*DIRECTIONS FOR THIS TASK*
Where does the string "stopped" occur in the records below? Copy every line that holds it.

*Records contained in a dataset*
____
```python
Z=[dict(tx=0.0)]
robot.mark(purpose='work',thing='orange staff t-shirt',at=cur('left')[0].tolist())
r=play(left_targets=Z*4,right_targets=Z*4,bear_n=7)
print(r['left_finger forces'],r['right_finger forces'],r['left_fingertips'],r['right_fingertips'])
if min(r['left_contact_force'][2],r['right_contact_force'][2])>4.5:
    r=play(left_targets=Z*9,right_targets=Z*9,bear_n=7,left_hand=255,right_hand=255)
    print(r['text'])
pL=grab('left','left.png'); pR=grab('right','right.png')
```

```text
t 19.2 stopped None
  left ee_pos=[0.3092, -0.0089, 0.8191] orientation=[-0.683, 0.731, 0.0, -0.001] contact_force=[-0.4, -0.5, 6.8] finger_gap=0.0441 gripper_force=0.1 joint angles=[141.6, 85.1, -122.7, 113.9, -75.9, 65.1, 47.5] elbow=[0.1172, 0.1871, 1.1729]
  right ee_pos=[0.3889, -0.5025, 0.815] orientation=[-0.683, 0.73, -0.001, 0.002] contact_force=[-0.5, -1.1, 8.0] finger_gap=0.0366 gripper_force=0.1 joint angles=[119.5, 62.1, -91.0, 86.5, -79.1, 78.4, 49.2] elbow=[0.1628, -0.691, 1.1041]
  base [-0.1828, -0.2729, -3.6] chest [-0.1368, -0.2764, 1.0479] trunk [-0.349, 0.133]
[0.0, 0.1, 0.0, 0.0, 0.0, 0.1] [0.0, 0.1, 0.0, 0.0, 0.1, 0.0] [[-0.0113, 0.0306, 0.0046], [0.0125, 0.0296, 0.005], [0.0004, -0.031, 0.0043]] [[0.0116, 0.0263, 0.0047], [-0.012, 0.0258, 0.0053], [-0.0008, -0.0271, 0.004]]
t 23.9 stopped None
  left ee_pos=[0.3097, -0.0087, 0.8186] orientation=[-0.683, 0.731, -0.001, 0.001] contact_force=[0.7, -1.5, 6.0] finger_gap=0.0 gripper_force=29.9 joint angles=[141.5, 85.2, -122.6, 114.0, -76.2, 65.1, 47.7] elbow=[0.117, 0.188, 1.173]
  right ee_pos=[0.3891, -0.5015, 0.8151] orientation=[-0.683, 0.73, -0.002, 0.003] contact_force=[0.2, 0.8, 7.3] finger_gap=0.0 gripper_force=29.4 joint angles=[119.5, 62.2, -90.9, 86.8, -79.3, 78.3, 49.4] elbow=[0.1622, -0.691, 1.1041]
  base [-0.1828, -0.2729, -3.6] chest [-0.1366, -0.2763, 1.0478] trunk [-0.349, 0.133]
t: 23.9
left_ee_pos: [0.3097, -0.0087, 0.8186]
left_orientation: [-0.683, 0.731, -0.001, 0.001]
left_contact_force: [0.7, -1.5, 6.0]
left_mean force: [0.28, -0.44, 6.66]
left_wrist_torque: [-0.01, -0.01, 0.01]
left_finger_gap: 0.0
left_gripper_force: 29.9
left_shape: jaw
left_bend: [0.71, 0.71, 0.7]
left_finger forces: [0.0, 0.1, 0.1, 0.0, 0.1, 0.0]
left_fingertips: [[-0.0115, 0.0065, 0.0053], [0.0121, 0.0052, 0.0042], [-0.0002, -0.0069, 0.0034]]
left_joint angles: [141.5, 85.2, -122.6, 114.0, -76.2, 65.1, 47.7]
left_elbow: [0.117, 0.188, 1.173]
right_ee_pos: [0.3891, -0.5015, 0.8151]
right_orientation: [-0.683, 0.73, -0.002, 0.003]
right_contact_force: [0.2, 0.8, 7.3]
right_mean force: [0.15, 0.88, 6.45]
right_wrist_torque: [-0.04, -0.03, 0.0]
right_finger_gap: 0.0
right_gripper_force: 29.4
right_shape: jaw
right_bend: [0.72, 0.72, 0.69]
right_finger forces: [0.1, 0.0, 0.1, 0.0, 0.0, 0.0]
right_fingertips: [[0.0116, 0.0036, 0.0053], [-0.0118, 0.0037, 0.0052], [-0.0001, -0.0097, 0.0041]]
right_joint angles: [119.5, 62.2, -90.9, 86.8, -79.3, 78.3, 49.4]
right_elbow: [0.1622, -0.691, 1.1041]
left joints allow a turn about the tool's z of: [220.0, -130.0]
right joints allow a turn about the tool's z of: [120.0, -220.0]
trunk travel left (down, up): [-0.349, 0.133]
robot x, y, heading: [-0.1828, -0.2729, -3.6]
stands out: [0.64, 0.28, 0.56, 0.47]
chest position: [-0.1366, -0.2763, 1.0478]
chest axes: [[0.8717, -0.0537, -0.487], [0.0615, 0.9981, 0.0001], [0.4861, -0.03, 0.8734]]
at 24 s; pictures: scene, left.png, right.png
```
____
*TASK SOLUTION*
t 19.2 stopped None
t 23.9 stopped None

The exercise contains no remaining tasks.